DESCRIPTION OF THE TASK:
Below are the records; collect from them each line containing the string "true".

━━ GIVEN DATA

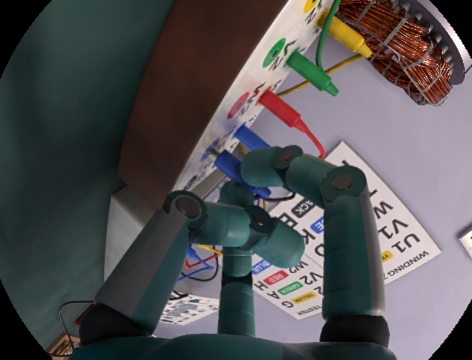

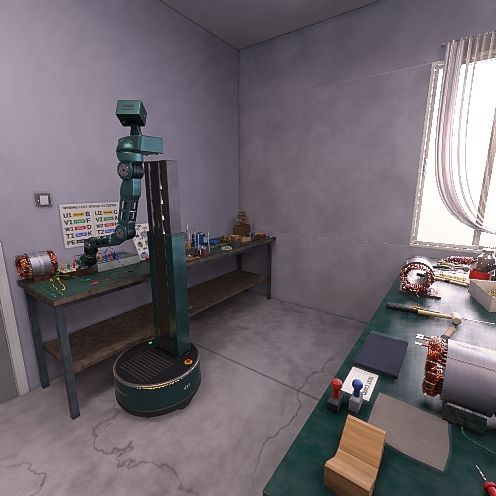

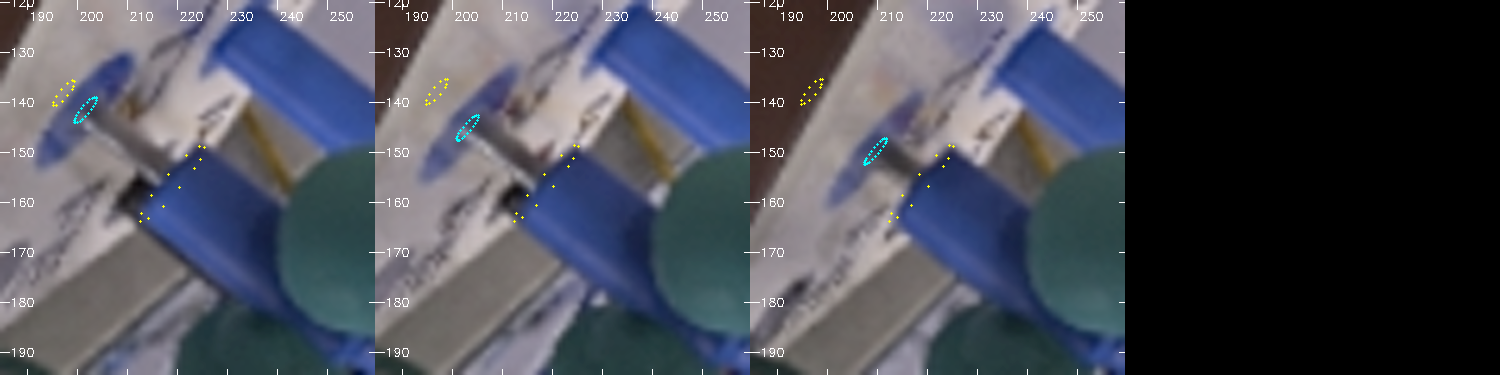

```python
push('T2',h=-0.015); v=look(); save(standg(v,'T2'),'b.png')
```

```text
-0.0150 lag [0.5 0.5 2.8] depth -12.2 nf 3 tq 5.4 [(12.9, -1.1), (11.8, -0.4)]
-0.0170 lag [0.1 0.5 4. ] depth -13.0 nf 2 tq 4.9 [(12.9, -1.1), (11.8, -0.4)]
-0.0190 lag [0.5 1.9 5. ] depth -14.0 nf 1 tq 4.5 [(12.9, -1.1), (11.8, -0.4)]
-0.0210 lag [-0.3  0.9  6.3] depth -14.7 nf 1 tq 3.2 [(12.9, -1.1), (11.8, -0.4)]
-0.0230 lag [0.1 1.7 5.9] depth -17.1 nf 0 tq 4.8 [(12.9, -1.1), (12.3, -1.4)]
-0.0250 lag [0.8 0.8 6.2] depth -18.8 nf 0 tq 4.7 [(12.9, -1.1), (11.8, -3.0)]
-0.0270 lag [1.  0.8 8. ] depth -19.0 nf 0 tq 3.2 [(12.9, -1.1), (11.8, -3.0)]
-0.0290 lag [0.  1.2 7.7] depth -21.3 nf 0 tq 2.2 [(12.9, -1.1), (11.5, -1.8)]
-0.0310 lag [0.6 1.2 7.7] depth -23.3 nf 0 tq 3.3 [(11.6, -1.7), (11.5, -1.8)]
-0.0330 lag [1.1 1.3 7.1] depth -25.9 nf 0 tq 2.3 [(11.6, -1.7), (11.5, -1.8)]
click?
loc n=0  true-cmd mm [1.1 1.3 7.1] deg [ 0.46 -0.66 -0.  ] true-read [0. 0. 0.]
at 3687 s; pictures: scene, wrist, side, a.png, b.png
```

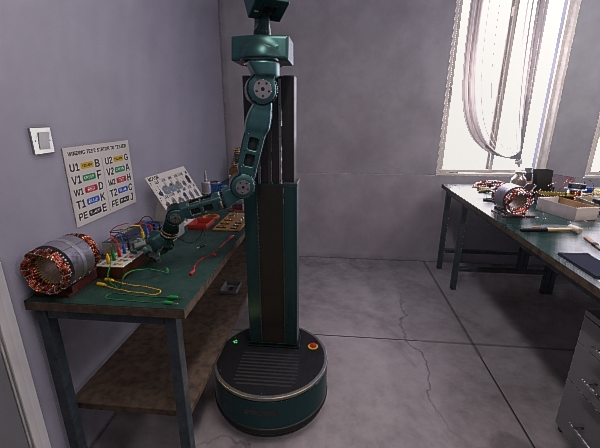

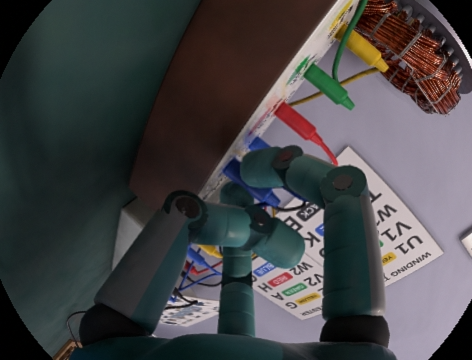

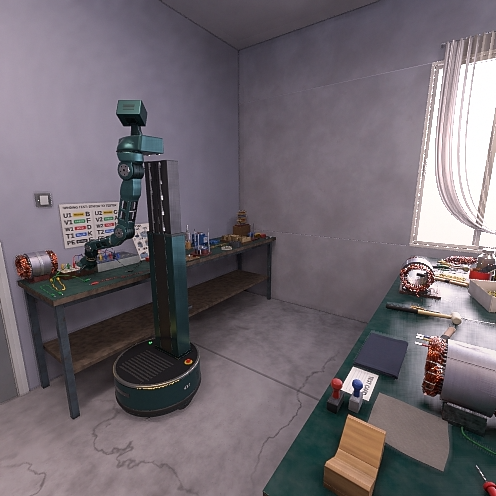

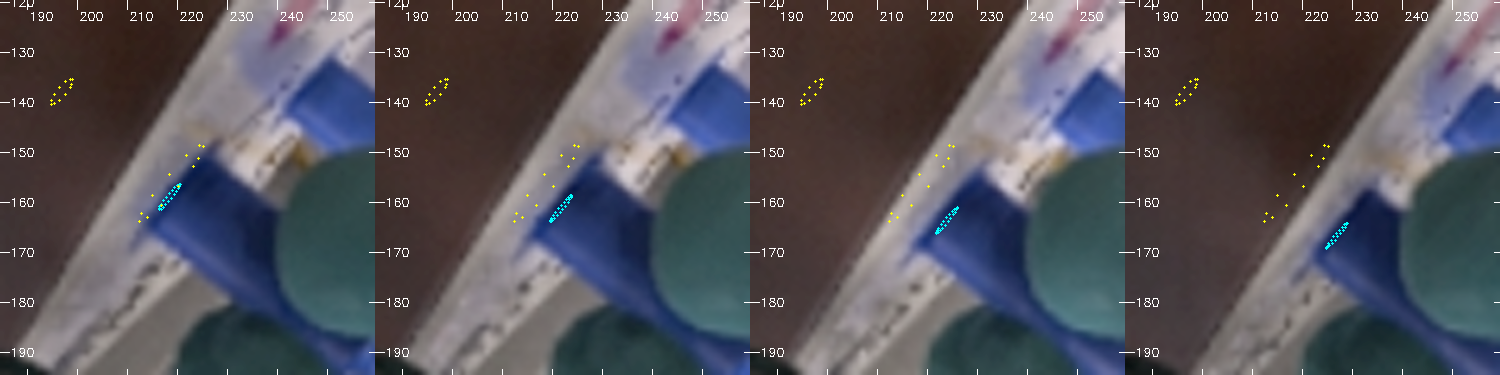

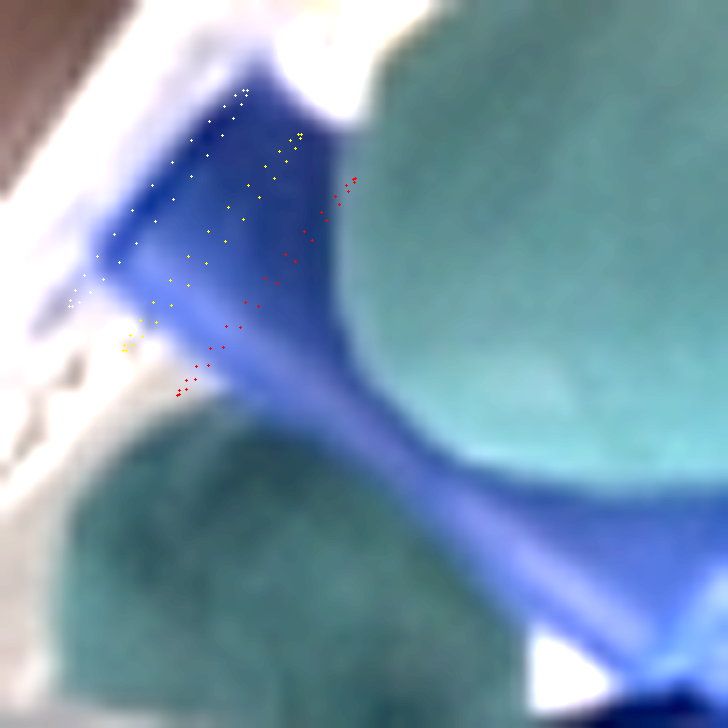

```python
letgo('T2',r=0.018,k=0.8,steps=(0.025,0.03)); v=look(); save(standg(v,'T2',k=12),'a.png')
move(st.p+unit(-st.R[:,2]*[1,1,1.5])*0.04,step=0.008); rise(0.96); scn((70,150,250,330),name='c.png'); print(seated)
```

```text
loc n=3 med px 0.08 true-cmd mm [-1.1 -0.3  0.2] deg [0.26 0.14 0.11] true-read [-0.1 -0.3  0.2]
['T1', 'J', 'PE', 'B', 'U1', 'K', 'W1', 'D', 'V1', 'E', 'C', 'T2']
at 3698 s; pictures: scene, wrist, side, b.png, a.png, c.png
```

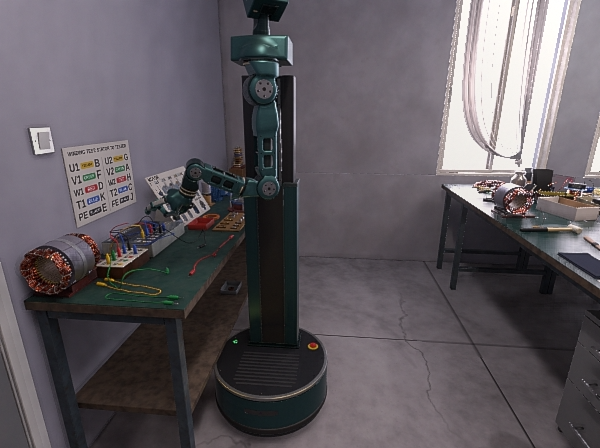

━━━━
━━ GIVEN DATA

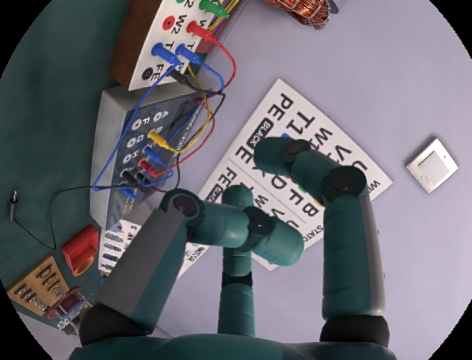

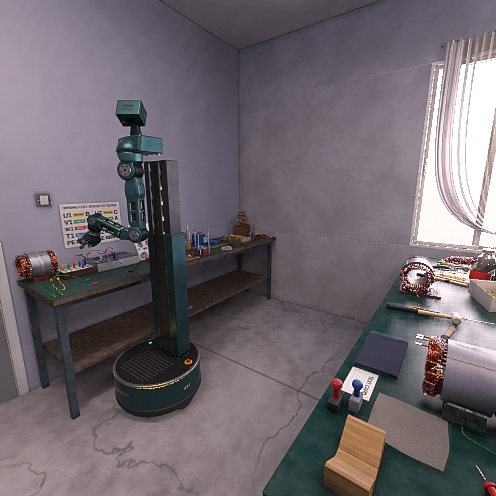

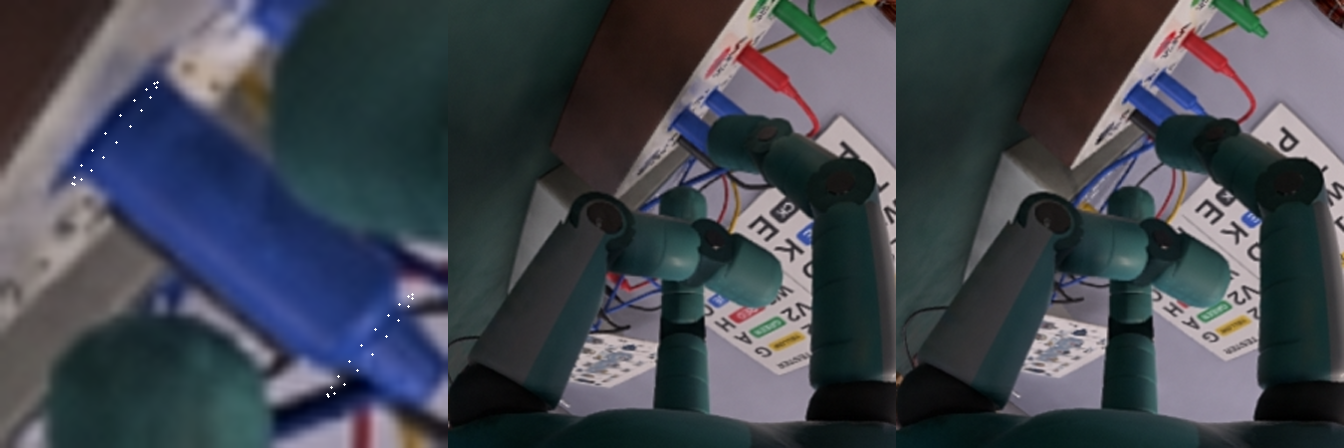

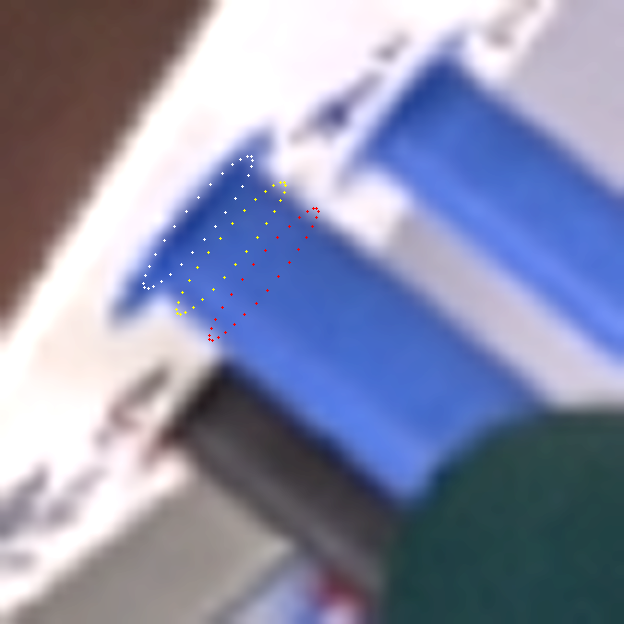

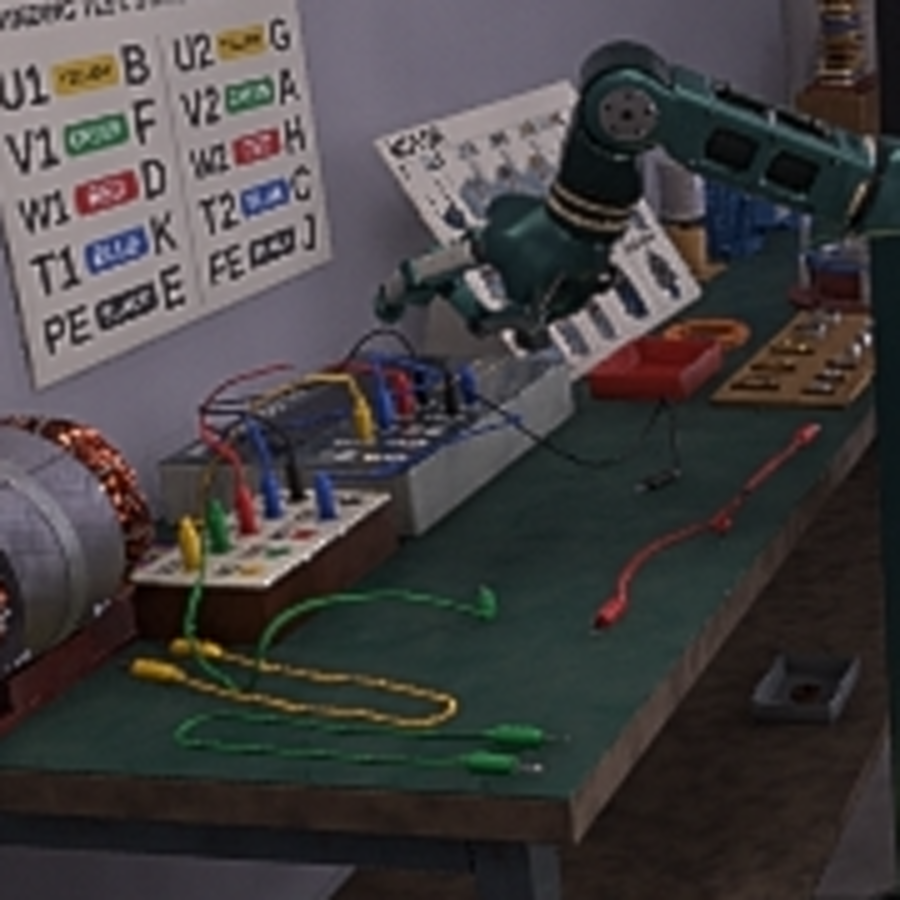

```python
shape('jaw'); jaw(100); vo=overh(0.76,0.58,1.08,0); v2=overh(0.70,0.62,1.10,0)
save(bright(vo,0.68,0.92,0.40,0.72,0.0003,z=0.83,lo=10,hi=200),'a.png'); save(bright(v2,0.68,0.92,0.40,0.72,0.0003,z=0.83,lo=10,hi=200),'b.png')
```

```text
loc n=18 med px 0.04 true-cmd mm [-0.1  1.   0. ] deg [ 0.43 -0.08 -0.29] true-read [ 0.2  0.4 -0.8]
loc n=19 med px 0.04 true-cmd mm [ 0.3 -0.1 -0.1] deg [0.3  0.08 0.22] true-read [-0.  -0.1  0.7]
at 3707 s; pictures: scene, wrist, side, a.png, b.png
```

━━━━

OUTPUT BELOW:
loc n=0  true-cmd mm [1.1 1.3 7.1] deg [ 0.46 -0.66 -0.  ] true-read [0. 0. 0.]
loc n=3 med px 0.08 true-cmd mm [-1.1 -0.3  0.2] deg [0.26 0.14 0.11] true-read [-0.1 -0.3  0.2]
loc n=18 med px 0.04 true-cmd mm [-0.1  1.   0. ] deg [ 0.43 -0.08 -0.29] true-read [ 0.2  0.4 -0.8]
loc n=19 med px 0.04 true-cmd mm [ 0.3 -0.1 -0.1] deg [0.3  0.08 0.22] true-read [-0.  -0.1  0.7]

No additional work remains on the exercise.